How do you teach your students to write sight words? I usually spend the first half of the Kindergarten school year concentrating on the reading of sight words. Of course, I expose the children to strategies for spelling 'tricky' words... but it is not until the remaining half of the year that I teach explicitly, how to spell sight words.

Read cover write check



I have tried many different activities - especially multi-sensory fun things like finger painting, writing in sand, rainbow writing and making words with blocks and magnetic letters. We do all of these activities from the beginning of the year with cvc words and other phonetically regular words.

When it is time for sight words, you can't go much further than the old Look, Cover, Write, Check method - and as my blog post title suggests, I am often fumbling around trying to remember what it is called.
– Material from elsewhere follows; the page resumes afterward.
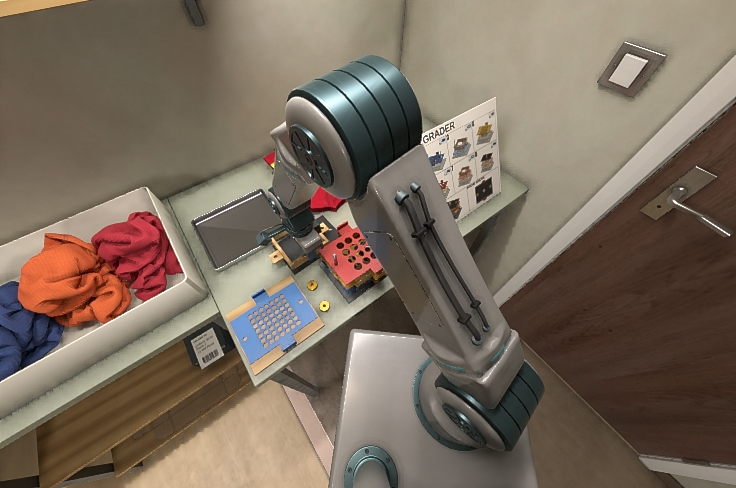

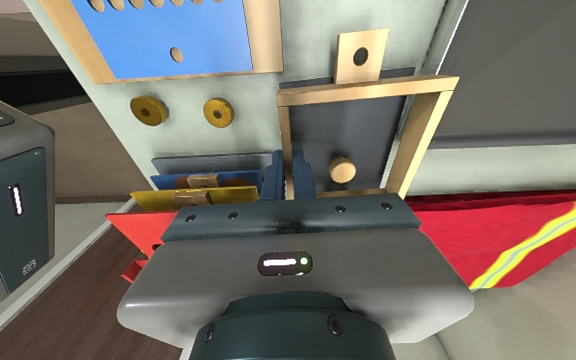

At least I always remember that there is both the acts of covering up and trying to remember the letters... in order. 

Because, lets face it.. when you peel all the fancy, pansy, fun and fantastic games and activities away, in the end, it is the visual memory of the word we are trying to get children to create. I love trying to keep my sight word activities fancy and fun at the beginning of the week, but by Friday, we are looking at a black word on a white page, with no much else! That IS where we are headed after all isn't is?!

So, I am often found, rummaging around in my perfectly ordered, filled to capacity filing cabinets, looking for that master of the 'Look,Check,Write,Look,Thingy' that I used last year... and then end up giving the children scraps of paper and get them to 'cover' with their hand...

So, in a flurry of enthusiasm, I put together a little packet of 'Read Cover Write' worksheets that feature 100 of the most commonly used sight words. There are 5 words on each page.

You start by copying 2 pages, back to back. The worksheet, and a 'peek-preventer' page that goes on the back (this way, you can't see the words through the page) - there are little smiley faces, and words that say 'no peeking'. This page is optional, but it works great and I highly recommend it.
 
Then fold over the edge along the dotted 'fold' line....see the 'no peeking' pattern on the back :)

Fold back and cut along the dotted lines to create flaps....

Fold all the flaps over to conceal the words...(after reading them of course)...

Open one word at a time, read it again, cover it up, then WRITE it - using your wonderful visual memory!

To make this a longer and more challenging activity, you can copy some additional writing pages to make a little pad to staple on the worksheet.
 
Staple the pad over the lines on the worksheet, and ask your students to write their list of words 3 or 4 times for practise. The staples go down the bottom of the page.

Too easy - now you can be all set for teaching the spelling of sight words! We have included a bonus blank page so that you can use the same format for any list of words you would like your students to learn!